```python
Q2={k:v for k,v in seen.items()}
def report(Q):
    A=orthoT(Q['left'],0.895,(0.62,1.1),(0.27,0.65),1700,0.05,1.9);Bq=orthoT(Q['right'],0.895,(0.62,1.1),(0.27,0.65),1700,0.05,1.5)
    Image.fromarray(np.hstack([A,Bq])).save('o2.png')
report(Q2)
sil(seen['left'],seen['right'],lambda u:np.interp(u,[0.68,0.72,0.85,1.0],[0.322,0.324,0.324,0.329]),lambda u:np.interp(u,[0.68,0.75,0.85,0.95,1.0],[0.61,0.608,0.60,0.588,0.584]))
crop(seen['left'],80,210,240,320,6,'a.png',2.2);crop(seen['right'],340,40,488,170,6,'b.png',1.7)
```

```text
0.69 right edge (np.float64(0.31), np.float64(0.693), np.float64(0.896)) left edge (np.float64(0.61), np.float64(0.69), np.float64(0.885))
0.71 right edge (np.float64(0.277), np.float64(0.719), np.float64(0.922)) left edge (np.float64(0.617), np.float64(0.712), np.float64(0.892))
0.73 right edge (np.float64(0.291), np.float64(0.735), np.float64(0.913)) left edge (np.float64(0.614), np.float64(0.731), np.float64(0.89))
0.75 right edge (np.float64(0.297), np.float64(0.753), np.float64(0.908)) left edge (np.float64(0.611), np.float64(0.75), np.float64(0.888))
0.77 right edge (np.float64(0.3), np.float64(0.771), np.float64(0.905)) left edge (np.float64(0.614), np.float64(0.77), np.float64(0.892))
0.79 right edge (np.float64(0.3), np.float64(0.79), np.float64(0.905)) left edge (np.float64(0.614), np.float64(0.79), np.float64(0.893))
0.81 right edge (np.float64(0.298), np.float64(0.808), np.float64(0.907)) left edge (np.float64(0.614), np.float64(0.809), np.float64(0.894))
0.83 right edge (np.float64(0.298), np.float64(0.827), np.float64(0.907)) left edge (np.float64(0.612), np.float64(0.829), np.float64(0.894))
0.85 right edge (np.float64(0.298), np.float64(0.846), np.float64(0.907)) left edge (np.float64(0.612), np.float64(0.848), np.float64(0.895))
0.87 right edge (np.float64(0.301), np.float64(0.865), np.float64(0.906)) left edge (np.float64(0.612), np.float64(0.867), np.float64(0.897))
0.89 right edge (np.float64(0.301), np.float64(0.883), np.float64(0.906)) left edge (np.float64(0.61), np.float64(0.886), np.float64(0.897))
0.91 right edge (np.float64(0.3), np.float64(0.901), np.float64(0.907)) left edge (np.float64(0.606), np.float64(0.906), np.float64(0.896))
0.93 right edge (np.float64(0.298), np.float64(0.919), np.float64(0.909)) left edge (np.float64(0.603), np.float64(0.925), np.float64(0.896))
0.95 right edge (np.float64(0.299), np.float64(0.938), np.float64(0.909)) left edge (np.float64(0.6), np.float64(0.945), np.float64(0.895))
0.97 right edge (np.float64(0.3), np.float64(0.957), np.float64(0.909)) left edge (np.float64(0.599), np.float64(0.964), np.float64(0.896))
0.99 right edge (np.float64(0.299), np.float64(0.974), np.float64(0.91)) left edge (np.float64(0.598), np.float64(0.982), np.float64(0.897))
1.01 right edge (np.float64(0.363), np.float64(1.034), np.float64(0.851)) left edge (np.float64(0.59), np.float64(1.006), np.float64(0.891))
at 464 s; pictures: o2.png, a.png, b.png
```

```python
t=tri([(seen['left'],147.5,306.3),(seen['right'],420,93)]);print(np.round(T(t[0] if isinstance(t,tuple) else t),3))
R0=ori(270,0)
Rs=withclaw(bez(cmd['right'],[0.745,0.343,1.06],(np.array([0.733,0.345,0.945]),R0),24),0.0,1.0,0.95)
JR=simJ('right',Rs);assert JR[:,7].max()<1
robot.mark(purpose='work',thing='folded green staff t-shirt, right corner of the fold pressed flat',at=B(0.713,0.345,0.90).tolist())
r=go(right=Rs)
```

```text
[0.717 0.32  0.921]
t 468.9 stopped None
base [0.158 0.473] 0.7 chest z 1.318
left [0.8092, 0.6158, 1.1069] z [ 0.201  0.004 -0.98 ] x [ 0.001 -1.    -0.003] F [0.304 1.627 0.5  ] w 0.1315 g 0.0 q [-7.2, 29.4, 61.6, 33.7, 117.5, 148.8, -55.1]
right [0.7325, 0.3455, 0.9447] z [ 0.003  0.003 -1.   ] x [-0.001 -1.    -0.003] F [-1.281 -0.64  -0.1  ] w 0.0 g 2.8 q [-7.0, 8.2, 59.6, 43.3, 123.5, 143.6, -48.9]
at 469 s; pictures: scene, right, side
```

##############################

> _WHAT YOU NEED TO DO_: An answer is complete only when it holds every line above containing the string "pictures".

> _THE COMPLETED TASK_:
at 464 s; pictures: o2.png, a.png, b.png
at 469 s; pictures: scene, right, side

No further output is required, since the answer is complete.